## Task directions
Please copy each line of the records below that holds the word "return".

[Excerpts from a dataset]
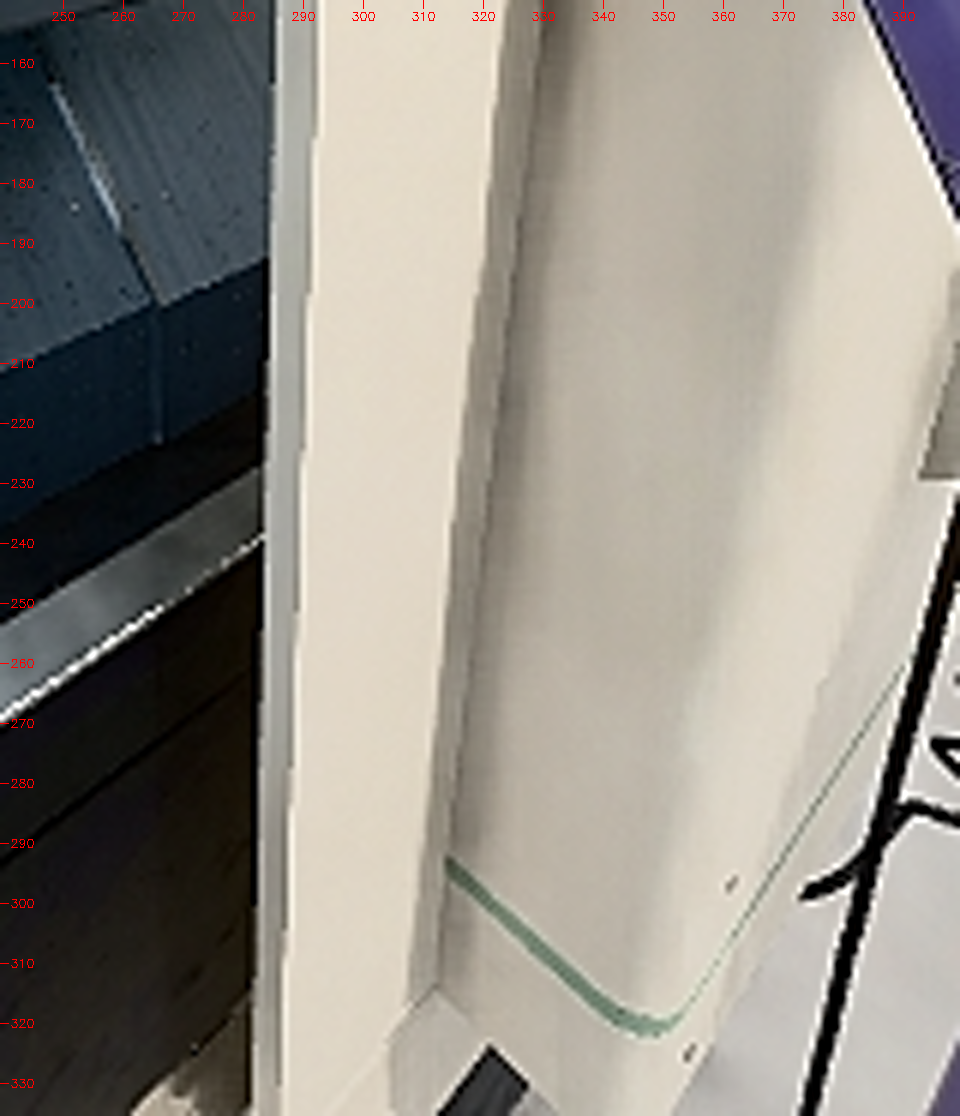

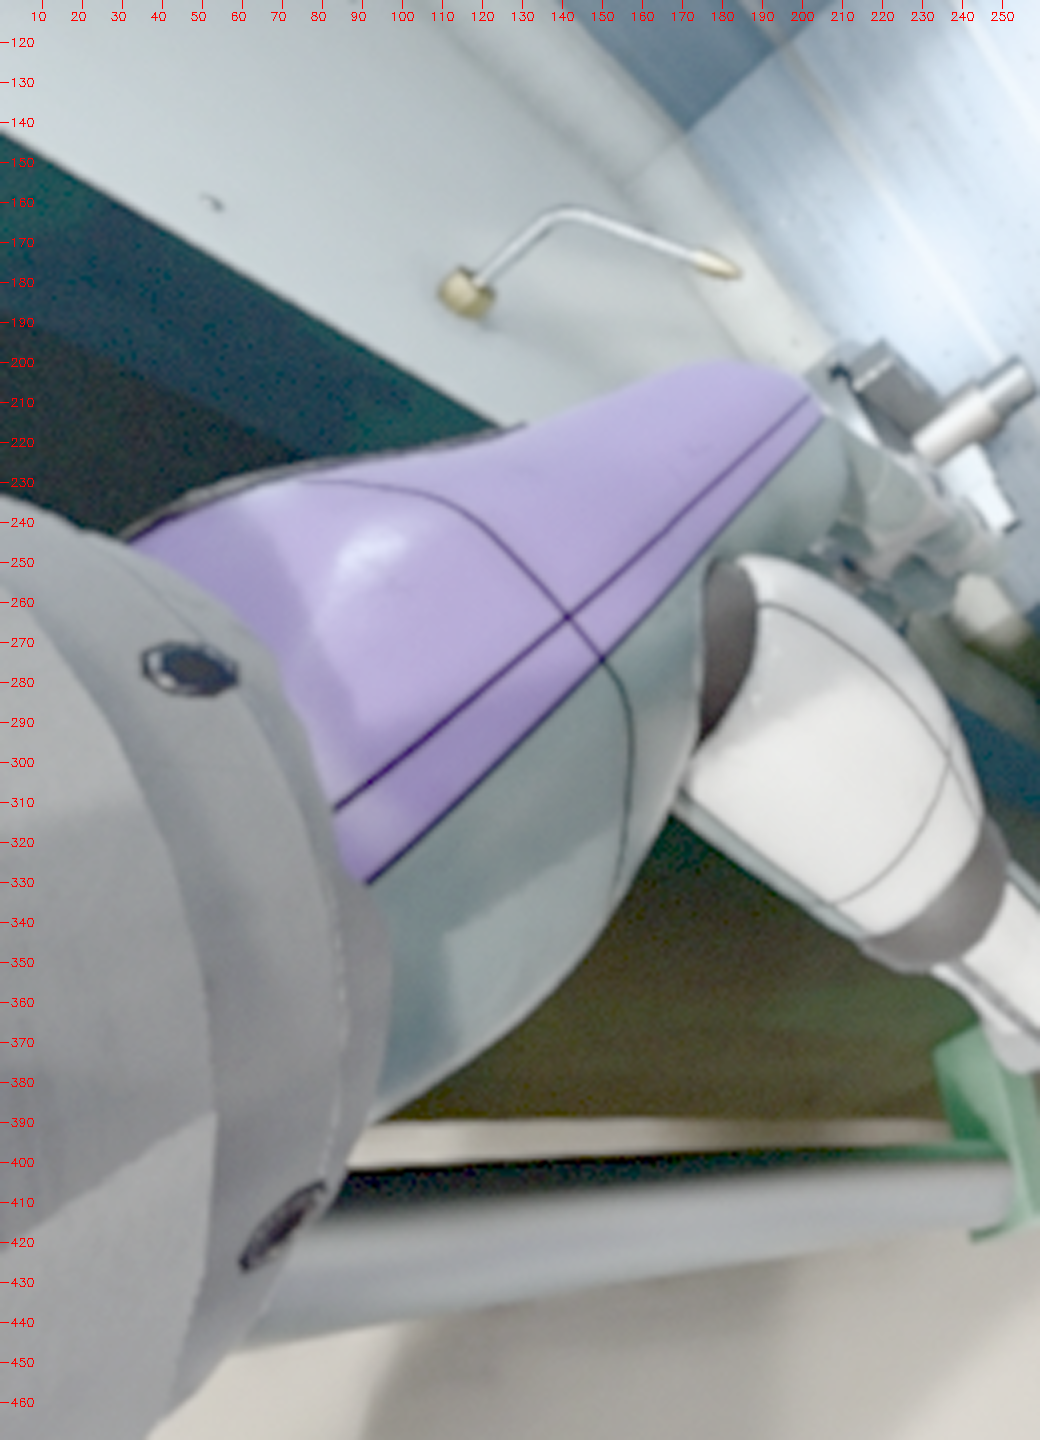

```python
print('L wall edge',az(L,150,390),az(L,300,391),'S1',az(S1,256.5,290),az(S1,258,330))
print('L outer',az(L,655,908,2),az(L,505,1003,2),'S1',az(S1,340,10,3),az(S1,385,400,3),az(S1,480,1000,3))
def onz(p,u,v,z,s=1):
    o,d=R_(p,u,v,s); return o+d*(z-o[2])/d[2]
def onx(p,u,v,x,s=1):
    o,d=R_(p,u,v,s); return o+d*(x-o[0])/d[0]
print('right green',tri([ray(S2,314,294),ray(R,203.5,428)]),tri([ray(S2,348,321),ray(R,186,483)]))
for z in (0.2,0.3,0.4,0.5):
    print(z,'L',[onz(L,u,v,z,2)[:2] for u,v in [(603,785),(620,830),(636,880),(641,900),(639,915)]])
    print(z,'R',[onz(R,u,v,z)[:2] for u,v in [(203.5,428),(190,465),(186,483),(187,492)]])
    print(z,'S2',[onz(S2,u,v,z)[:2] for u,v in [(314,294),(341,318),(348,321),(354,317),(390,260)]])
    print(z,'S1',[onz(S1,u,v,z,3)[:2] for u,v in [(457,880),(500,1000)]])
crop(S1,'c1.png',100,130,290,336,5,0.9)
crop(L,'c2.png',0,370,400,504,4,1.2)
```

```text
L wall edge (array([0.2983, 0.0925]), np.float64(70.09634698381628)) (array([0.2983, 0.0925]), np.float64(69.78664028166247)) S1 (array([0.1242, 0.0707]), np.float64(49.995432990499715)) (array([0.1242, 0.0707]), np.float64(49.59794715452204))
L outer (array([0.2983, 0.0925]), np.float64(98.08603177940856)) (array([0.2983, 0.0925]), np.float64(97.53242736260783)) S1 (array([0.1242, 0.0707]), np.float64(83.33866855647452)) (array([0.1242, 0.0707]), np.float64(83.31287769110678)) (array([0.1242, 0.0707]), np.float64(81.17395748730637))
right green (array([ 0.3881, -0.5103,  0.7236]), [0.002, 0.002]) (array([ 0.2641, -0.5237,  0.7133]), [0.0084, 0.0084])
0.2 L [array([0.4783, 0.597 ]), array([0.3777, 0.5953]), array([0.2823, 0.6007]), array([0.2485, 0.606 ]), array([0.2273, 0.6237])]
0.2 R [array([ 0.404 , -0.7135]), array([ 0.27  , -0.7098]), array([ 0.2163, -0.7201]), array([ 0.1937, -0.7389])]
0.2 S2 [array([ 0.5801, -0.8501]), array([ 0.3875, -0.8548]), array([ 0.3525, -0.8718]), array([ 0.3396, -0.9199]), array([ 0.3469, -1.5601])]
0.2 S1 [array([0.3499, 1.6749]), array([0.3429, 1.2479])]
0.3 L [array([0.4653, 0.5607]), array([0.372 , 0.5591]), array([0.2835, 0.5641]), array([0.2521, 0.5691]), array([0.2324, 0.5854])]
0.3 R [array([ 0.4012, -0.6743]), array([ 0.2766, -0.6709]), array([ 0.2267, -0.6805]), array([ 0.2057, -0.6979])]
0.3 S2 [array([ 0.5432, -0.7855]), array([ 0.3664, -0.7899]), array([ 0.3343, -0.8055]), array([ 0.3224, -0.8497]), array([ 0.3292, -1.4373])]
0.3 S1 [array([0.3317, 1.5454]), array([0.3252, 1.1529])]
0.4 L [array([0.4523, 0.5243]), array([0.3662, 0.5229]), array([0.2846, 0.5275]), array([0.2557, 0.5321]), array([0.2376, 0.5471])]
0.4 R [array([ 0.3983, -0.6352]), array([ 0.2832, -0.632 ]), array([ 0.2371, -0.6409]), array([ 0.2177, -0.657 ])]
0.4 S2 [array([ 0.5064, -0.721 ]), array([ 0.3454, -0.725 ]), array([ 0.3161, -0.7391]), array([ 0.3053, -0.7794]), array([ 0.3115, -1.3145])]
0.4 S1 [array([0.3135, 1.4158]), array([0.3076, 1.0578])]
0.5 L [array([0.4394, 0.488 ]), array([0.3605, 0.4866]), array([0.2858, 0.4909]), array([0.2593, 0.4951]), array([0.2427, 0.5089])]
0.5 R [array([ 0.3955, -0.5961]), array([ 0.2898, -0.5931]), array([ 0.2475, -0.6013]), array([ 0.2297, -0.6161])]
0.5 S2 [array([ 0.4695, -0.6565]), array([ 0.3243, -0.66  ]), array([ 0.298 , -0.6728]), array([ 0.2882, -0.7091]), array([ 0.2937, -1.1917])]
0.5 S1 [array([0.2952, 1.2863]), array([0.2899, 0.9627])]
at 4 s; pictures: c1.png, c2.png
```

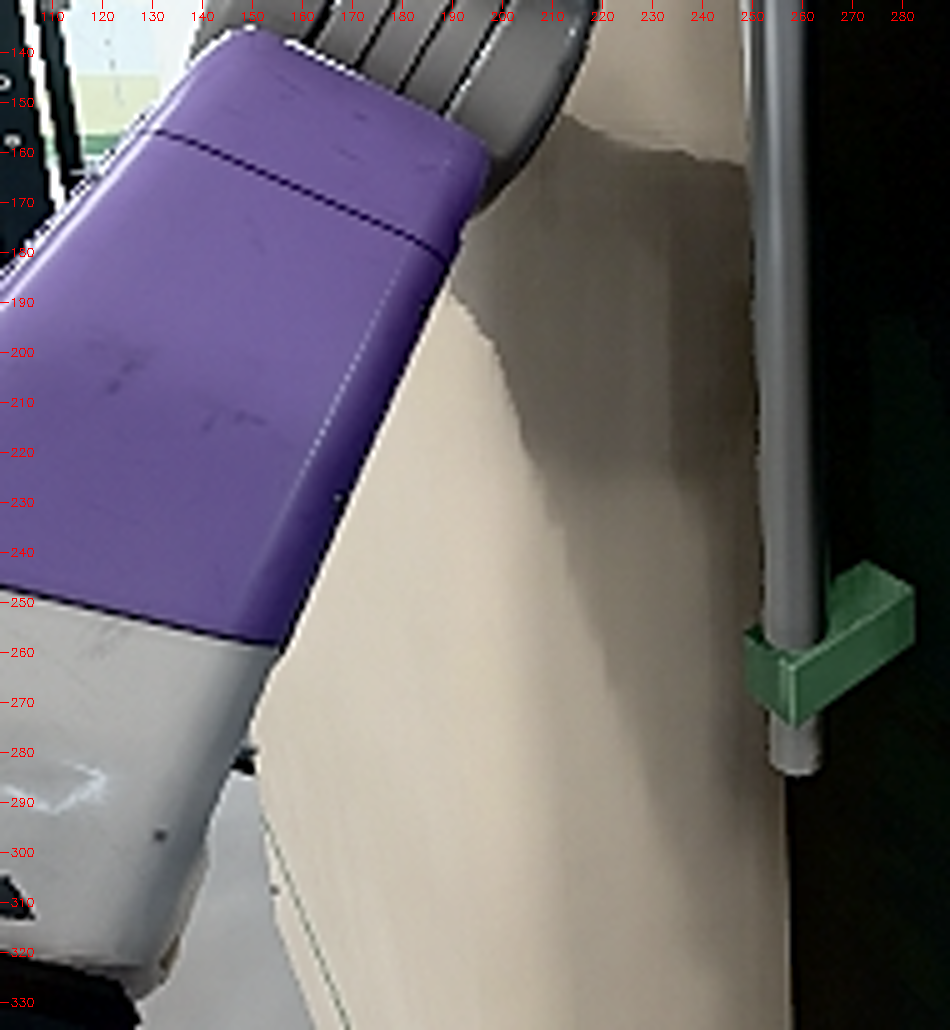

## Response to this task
    o,d=R_(p,u,v,s); return o+d*(z-o[2])/d[2]
    o,d=R_(p,u,v,s); return o+d*(x-o[0])/d[0]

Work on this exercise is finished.